Comme de bien entendu, comme dirait ma grand-mère, cet album est à l’image de sa carrière et de ses influences : original. C’est une histoire, de robots découvrant la Terre et se rendant compte de leur condition ingrate de machine. Dès lors ils souhaitent être plus humains pour pouvoir ressentir les sentiments humains, et notamment, évidemment, l’amour. Moi qui aime que les albums aient un début et une fin, je suis ravie. Même si le thème de l’histoire n’est pas franchement original, son traitement l’est. Vous vous en doutez, la production de l’album est parfaite, la voix de Joanna Swan est mise en valeur idéalement. Elle est claire et délicate comme la rosée du matin (ne me demandez pas d’où vient cette métaphore, il est tard).
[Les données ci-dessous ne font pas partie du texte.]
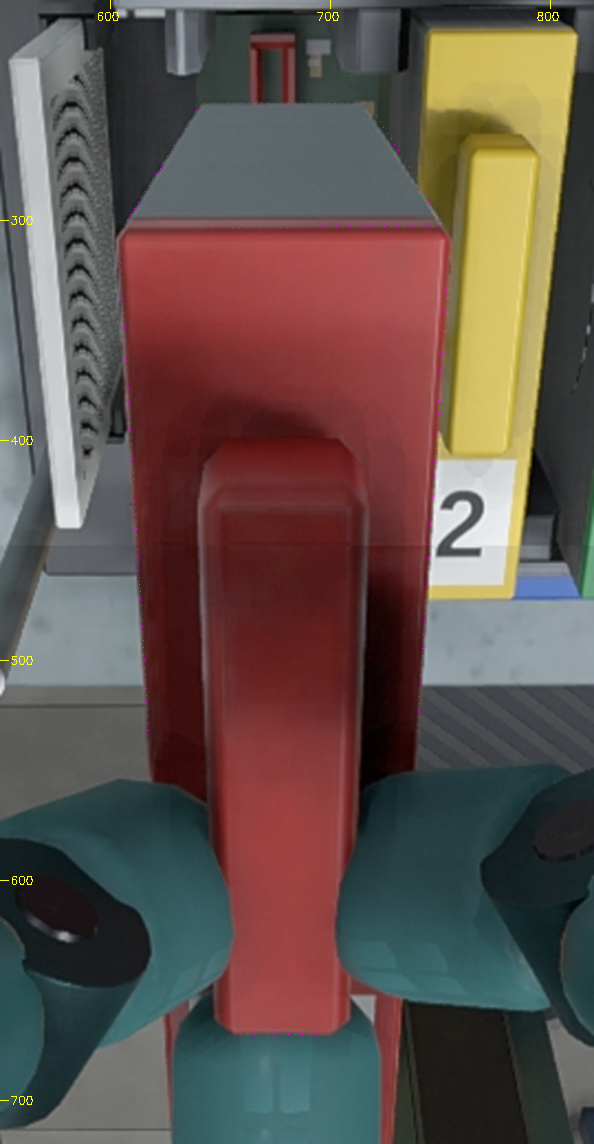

Musicalement, Alien Robots Orchestra se rapproche de opéra-rock, tendance space, avec un orchestre omni-présent, mais qui trouve sa place au milieu d’influences musicales qui varient de pistes en pistes. Le tout est très agréable à écouter, on suit l’histoire – si vous comprenez l’anglais – avec plaisir, tant ce genre de concept-album est rare. Je trouve cependant que certains moments mériteraient d’avoir un peu plus d’envergure, le tout manque parfois de relief, miné par 2 ou 3 pistes qui semblent « de trop », à savoir, pour être clair, qu’on se croirait un peu trop au beau milieu d’une comédie musicale, ce qui n’est pas, mais alors vraiment pas plaisant du tout. Peut-être que la volonté de faire un album plus accessible au grand public que les précédents a poussé François-Elie Roulin à simplifier un peu trop sa musique ; dommage. Mais ces petits désagréments ne doivent cependant pas occulté les très bons moments que possèdent cet album, le mélange des influences qui vont du classic rock à l’électro, passant par le funk, le post-rock ou celle d’un Brian Eno, inévitable.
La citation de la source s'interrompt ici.